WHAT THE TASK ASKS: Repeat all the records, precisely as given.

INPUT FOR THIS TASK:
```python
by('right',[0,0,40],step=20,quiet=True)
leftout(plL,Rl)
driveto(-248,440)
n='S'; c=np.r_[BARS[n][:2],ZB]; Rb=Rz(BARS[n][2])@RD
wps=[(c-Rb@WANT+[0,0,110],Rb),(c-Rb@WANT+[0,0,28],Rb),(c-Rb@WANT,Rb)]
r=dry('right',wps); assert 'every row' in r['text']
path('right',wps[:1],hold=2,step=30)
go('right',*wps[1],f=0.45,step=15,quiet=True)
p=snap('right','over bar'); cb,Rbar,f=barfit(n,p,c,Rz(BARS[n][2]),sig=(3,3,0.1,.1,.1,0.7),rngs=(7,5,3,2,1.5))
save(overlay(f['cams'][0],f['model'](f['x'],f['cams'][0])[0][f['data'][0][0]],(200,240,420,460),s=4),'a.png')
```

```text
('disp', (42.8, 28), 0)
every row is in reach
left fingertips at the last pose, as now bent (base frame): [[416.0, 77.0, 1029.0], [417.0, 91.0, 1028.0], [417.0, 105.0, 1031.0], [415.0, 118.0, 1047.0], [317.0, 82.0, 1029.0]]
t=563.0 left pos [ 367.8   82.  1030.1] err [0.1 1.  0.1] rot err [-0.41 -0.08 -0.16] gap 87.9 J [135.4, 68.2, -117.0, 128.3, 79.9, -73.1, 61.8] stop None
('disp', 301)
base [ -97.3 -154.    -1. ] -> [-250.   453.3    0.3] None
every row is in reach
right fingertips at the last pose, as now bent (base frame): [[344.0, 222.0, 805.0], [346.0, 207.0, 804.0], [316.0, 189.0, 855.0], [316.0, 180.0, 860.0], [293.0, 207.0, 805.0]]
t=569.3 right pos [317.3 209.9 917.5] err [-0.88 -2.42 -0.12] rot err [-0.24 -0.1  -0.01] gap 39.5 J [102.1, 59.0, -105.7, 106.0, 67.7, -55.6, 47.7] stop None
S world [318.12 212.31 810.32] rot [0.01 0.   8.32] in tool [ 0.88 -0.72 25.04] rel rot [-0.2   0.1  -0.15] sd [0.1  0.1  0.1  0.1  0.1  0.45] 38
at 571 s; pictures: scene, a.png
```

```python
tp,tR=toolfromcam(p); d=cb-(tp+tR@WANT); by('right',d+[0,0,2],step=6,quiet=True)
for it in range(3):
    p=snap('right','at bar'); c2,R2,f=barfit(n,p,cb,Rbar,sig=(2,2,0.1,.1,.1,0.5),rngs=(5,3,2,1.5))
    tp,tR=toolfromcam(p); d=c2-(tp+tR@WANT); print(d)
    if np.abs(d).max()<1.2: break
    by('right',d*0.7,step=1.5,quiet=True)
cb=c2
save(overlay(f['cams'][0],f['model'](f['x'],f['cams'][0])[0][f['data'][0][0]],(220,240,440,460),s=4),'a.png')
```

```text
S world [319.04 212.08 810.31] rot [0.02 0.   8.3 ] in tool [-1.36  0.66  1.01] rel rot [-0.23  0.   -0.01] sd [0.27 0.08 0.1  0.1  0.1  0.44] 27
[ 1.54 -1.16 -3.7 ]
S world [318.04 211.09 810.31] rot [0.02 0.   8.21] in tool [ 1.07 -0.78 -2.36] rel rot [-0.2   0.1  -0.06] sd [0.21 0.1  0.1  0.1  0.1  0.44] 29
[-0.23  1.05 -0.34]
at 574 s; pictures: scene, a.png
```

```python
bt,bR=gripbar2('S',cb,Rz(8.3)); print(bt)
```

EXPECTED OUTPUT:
```python
by('right',[0,0,40],step=20,quiet=True)
leftout(plL,Rl)
driveto(-248,440)
n='S'; c=np.r_[BARS[n][:2],ZB]; Rb=Rz(BARS[n][2])@RD
wps=[(c-Rb@WANT+[0,0,110],Rb),(c-Rb@WANT+[0,0,28],Rb),(c-Rb@WANT,Rb)]
r=dry('right',wps); assert 'every row' in r['text']
path('right',wps[:1],hold=2,step=30)
go('right',*wps[1],f=0.45,step=15,quiet=True)
p=snap('right','over bar'); cb,Rbar,f=barfit(n,p,c,Rz(BARS[n][2]),sig=(3,3,0.1,.1,.1,0.7),rngs=(7,5,3,2,1.5))
save(overlay(f['cams'][0],f['model'](f['x'],f['cams'][0])[0][f['data'][0][0]],(200,240,420,460),s=4),'a.png')
```

```text
('disp', (42.8, 28), 0)
every row is in reach
left fingertips at the last pose, as now bent (base frame): [[416.0, 77.0, 1029.0], [417.0, 91.0, 1028.0], [417.0, 105.0, 1031.0], [415.0, 118.0, 1047.0], [317.0, 82.0, 1029.0]]
t=563.0 left pos [ 367.8   82.  1030.1] err [0.1 1.  0.1] rot err [-0.41 -0.08 -0.16] gap 87.9 J [135.4, 68.2, -117.0, 128.3, 79.9, -73.1, 61.8] stop None
('disp', 301)
base [ -97.3 -154.    -1. ] -> [-250.   453.3    0.3] None
every row is in reach
right fingertips at the last pose, as now bent (base frame): [[344.0, 222.0, 805.0], [346.0, 207.0, 804.0], [316.0, 189.0, 855.0], [316.0, 180.0, 860.0], [293.0, 207.0, 805.0]]
t=569.3 right pos [317.3 209.9 917.5] err [-0.88 -2.42 -0.12] rot err [-0.24 -0.1  -0.01] gap 39.5 J [102.1, 59.0, -105.7, 106.0, 67.7, -55.6, 47.7] stop None
S world [318.12 212.31 810.32] rot [0.01 0.   8.32] in tool [ 0.88 -0.72 25.04] rel rot [-0.2   0.1  -0.15] sd [0.1  0.1  0.1  0.1  0.1  0.45] 38
at 571 s; pictures: scene, a.png
```

```python
tp,tR=toolfromcam(p); d=cb-(tp+tR@WANT); by('right',d+[0,0,2],step=6,quiet=True)
for it in range(3):
    p=snap('right','at bar'); c2,R2,f=barfit(n,p,cb,Rbar,sig=(2,2,0.1,.1,.1,0.5),rngs=(5,3,2,1.5))
    tp,tR=toolfromcam(p); d=c2-(tp+tR@WANT); print(d)
    if np.abs(d).max()<1.2: break
    by('right',d*0.7,step=1.5,quiet=True)
cb=c2
save(overlay(f['cams'][0],f['model'](f['x'],f['cams'][0])[0][f['data'][0][0]],(220,240,440,460),s=4),'a.png')
```

```text
S world [319.04 212.08 810.31] rot [0.02 0.   8.3 ] in tool [-1.36  0.66  1.01] rel rot [-0.23  0.   -0.01] sd [0.27 0.08 0.1  0.1  0.1  0.44] 27
[ 1.54 -1.16 -3.7 ]
S world [318.04 211.09 810.31] rot [0.02 0.   8.21] in tool [ 1.07 -0.78 -2.36] rel rot [-0.2   0.1  -0.06] sd [0.21 0.1  0.1  0.1  0.1  0.44] 29
[-0.23  1.05 -0.34]
at 574 s; pictures: scene, a.png
```

```python
bt,bR=gripbar2('S',cb,Rz(8.3)); print(bt)
```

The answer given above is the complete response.